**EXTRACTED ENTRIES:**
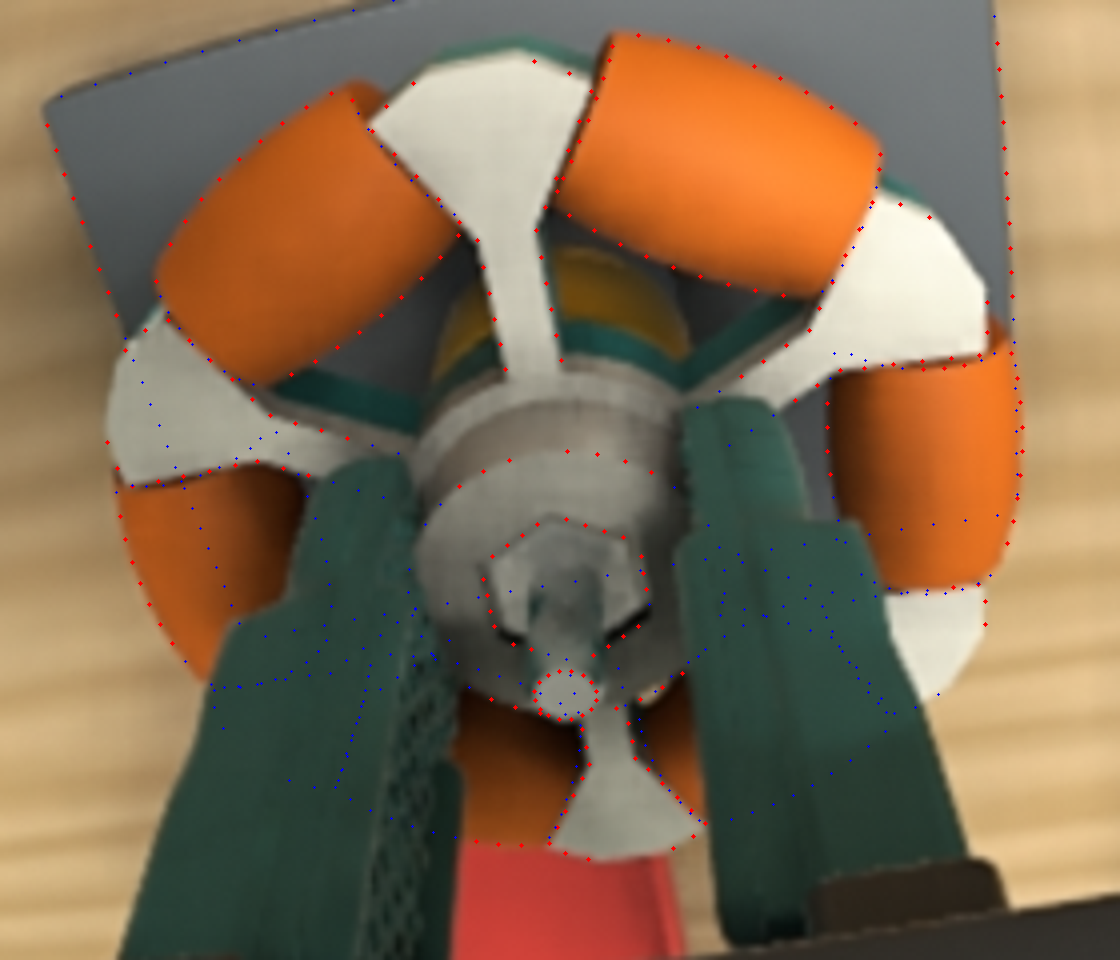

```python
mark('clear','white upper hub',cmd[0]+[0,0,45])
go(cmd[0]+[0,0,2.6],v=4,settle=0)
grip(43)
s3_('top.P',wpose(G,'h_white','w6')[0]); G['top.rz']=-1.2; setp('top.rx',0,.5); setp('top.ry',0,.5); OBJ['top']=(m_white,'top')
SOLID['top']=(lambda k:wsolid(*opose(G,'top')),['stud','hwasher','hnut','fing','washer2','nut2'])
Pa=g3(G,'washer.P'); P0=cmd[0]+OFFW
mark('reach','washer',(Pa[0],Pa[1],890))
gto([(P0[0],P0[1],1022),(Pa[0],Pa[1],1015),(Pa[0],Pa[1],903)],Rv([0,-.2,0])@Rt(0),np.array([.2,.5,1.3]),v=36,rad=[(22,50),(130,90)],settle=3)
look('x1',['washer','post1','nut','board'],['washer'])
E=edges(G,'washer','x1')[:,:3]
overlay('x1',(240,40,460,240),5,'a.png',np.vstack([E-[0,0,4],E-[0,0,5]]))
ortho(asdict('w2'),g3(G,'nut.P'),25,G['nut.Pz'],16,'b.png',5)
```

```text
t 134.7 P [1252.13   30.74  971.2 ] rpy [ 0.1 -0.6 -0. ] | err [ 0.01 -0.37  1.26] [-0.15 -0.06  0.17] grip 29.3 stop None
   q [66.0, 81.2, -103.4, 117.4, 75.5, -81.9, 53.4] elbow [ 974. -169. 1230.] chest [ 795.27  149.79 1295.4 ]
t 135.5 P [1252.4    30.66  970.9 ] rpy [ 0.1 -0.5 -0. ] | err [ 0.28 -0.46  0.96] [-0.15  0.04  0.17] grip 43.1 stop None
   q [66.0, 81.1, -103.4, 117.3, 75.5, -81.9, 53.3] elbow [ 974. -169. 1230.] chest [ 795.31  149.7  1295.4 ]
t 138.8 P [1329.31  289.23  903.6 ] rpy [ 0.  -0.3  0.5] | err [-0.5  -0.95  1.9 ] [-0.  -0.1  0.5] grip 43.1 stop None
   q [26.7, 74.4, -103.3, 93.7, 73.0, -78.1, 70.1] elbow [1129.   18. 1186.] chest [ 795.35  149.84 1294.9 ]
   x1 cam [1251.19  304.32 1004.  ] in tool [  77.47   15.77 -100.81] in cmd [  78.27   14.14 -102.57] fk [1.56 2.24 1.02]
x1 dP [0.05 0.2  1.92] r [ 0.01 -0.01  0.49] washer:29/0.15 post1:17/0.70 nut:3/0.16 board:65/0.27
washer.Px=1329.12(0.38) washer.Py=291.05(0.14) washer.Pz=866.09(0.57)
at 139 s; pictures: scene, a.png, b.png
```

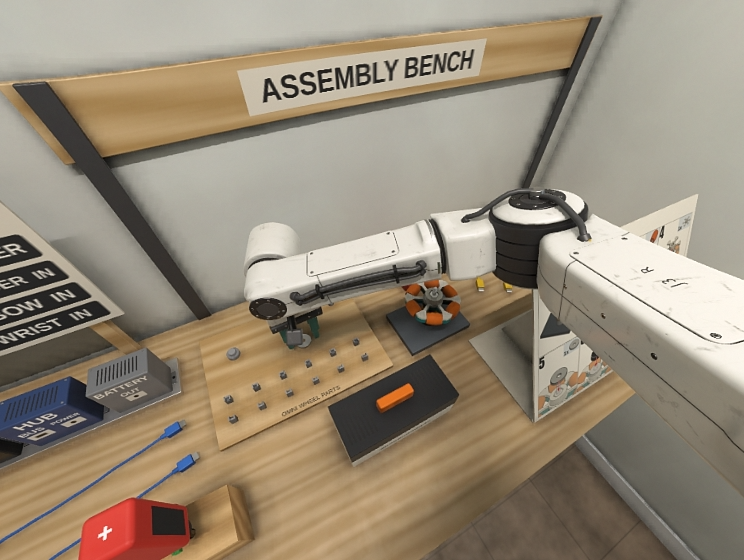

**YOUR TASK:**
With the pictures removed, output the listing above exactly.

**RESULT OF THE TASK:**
```python
mark('clear','white upper hub',cmd[0]+[0,0,45])
go(cmd[0]+[0,0,2.6],v=4,settle=0)
grip(43)
s3_('top.P',wpose(G,'h_white','w6')[0]); G['top.rz']=-1.2; setp('top.rx',0,.5); setp('top.ry',0,.5); OBJ['top']=(m_white,'top')
SOLID['top']=(lambda k:wsolid(*opose(G,'top')),['stud','hwasher','hnut','fing','washer2','nut2'])
Pa=g3(G,'washer.P'); P0=cmd[0]+OFFW
mark('reach','washer',(Pa[0],Pa[1],890))
gto([(P0[0],P0[1],1022),(Pa[0],Pa[1],1015),(Pa[0],Pa[1],903)],Rv([0,-.2,0])@Rt(0),np.array([.2,.5,1.3]),v=36,rad=[(22,50),(130,90)],settle=3)
look('x1',['washer','post1','nut','board'],['washer'])
E=edges(G,'washer','x1')[:,:3]
overlay('x1',(240,40,460,240),5,'a.png',np.vstack([E-[0,0,4],E-[0,0,5]]))
ortho(asdict('w2'),g3(G,'nut.P'),25,G['nut.Pz'],16,'b.png',5)
```

```text
t 134.7 P [1252.13   30.74  971.2 ] rpy [ 0.1 -0.6 -0. ] | err [ 0.01 -0.37  1.26] [-0.15 -0.06  0.17] grip 29.3 stop None
   q [66.0, 81.2, -103.4, 117.4, 75.5, -81.9, 53.4] elbow [ 974. -169. 1230.] chest [ 795.27  149.79 1295.4 ]
t 135.5 P [1252.4    30.66  970.9 ] rpy [ 0.1 -0.5 -0. ] | err [ 0.28 -0.46  0.96] [-0.15  0.04  0.17] grip 43.1 stop None
   q [66.0, 81.1, -103.4, 117.3, 75.5, -81.9, 53.3] elbow [ 974. -169. 1230.] chest [ 795.31  149.7  1295.4 ]
t 138.8 P [1329.31  289.23  903.6 ] rpy [ 0.  -0.3  0.5] | err [-0.5  -0.95  1.9 ] [-0.  -0.1  0.5] grip 43.1 stop None
   q [26.7, 74.4, -103.3, 93.7, 73.0, -78.1, 70.1] elbow [1129.   18. 1186.] chest [ 795.35  149.84 1294.9 ]
   x1 cam [1251.19  304.32 1004.  ] in tool [  77.47   15.77 -100.81] in cmd [  78.27   14.14 -102.57] fk [1.56 2.24 1.02]
x1 dP [0.05 0.2  1.92] r [ 0.01 -0.01  0.49] washer:29/0.15 post1:17/0.70 nut:3/0.16 board:65/0.27
washer.Px=1329.12(0.38) washer.Py=291.05(0.14) washer.Pz=866.09(0.57)
at 139 s; pictures: scene, a.png, b.png
```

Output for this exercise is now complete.